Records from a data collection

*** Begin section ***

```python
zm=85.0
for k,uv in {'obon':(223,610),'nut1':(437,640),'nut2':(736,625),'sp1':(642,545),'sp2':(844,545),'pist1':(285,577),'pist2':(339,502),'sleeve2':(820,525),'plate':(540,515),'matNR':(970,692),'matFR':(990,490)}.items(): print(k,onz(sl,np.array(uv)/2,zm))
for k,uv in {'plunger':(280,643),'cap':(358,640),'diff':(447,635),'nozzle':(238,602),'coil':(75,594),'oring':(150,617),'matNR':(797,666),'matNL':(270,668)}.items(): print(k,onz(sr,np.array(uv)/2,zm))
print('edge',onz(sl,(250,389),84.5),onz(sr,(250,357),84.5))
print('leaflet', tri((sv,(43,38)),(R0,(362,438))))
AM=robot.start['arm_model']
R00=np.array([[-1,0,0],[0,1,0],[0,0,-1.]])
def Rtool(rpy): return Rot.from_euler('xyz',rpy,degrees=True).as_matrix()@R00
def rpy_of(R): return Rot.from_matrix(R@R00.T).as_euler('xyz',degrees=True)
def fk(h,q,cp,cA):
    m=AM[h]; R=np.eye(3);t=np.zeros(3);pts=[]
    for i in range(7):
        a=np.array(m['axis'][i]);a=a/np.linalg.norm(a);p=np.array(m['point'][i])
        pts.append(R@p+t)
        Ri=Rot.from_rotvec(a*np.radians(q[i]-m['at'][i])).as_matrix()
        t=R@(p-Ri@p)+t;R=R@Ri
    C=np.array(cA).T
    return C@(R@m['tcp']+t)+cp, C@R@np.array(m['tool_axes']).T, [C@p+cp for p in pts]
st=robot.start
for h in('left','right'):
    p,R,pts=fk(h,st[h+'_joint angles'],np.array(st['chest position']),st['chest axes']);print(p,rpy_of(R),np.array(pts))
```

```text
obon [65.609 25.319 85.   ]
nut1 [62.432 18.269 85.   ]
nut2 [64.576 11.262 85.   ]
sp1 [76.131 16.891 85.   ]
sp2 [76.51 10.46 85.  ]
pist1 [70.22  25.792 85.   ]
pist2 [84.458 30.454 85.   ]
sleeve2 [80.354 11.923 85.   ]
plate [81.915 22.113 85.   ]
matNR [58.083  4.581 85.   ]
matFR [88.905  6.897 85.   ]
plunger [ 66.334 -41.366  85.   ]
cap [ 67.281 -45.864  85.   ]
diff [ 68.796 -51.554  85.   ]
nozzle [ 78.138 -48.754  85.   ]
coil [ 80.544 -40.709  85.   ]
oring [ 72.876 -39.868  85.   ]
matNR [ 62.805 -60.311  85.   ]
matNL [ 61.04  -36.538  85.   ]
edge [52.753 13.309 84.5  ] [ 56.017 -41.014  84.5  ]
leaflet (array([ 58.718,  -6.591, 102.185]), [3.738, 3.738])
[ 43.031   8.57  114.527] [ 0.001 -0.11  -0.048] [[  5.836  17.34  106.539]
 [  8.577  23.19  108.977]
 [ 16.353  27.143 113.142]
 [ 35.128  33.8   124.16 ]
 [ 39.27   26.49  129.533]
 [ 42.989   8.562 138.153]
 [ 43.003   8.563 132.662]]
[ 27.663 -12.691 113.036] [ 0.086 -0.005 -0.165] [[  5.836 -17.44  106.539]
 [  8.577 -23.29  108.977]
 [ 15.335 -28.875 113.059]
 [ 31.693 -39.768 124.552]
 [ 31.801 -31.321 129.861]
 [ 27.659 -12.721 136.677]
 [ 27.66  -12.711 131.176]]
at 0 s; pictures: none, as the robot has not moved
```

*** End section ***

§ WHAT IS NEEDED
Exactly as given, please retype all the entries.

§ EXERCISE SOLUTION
```python
zm=85.0
for k,uv in {'obon':(223,610),'nut1':(437,640),'nut2':(736,625),'sp1':(642,545),'sp2':(844,545),'pist1':(285,577),'pist2':(339,502),'sleeve2':(820,525),'plate':(540,515),'matNR':(970,692),'matFR':(990,490)}.items(): print(k,onz(sl,np.array(uv)/2,zm))
for k,uv in {'plunger':(280,643),'cap':(358,640),'diff':(447,635),'nozzle':(238,602),'coil':(75,594),'oring':(150,617),'matNR':(797,666),'matNL':(270,668)}.items(): print(k,onz(sr,np.array(uv)/2,zm))
print('edge',onz(sl,(250,389),84.5),onz(sr,(250,357),84.5))
print('leaflet', tri((sv,(43,38)),(R0,(362,438))))
AM=robot.start['arm_model']
R00=np.array([[-1,0,0],[0,1,0],[0,0,-1.]])
def Rtool(rpy): return Rot.from_euler('xyz',rpy,degrees=True).as_matrix()@R00
def rpy_of(R): return Rot.from_matrix(R@R00.T).as_euler('xyz',degrees=True)
def fk(h,q,cp,cA):
    m=AM[h]; R=np.eye(3);t=np.zeros(3);pts=[]
    for i in range(7):
        a=np.array(m['axis'][i]);a=a/np.linalg.norm(a);p=np.array(m['point'][i])
        pts.append(R@p+t)
        Ri=Rot.from_rotvec(a*np.radians(q[i]-m['at'][i])).as_matrix()
        t=R@(p-Ri@p)+t;R=R@Ri
    C=np.array(cA).T
    return C@(R@m['tcp']+t)+cp, C@R@np.array(m['tool_axes']).T, [C@p+cp for p in pts]
st=robot.start
for h in('left','right'):
    p,R,pts=fk(h,st[h+'_joint angles'],np.array(st['chest position']),st['chest axes']);print(p,rpy_of(R),np.array(pts))
```

```text
obon [65.609 25.319 85.   ]
nut1 [62.432 18.269 85.   ]
nut2 [64.576 11.262 85.   ]
sp1 [76.131 16.891 85.   ]
sp2 [76.51 10.46 85.  ]
pist1 [70.22  25.792 85.   ]
pist2 [84.458 30.454 85.   ]
sleeve2 [80.354 11.923 85.   ]
plate [81.915 22.113 85.   ]
matNR [58.083  4.581 85.   ]
matFR [88.905  6.897 85.   ]
plunger [ 66.334 -41.366  85.   ]
cap [ 67.281 -45.864  85.   ]
diff [ 68.796 -51.554  85.   ]
nozzle [ 78.138 -48.754  85.   ]
coil [ 80.544 -40.709  85.   ]
oring [ 72.876 -39.868  85.   ]
matNR [ 62.805 -60.311  85.   ]
matNL [ 61.04  -36.538  85.   ]
edge [52.753 13.309 84.5  ] [ 56.017 -41.014  84.5  ]
leaflet (array([ 58.718,  -6.591, 102.185]), [3.738, 3.738])
[ 43.031   8.57  114.527] [ 0.001 -0.11  -0.048] [[  5.836  17.34  106.539]
 [  8.577  23.19  108.977]
 [ 16.353  27.143 113.142]
 [ 35.128  33.8   124.16 ]
 [ 39.27   26.49  129.533]
 [ 42.989   8.562 138.153]
 [ 43.003   8.563 132.662]]
[ 27.663 -12.691 113.036] [ 0.086 -0.005 -0.165] [[  5.836 -17.44  106.539]
 [  8.577 -23.29  108.977]
 [ 15.335 -28.875 113.059]
 [ 31.693 -39.768 124.552]
 [ 31.801 -31.321 129.861]
 [ 27.659 -12.721 136.677]
 [ 27.66  -12.711 131.176]]
at 0 s; pictures: none, as the robot has not moved
```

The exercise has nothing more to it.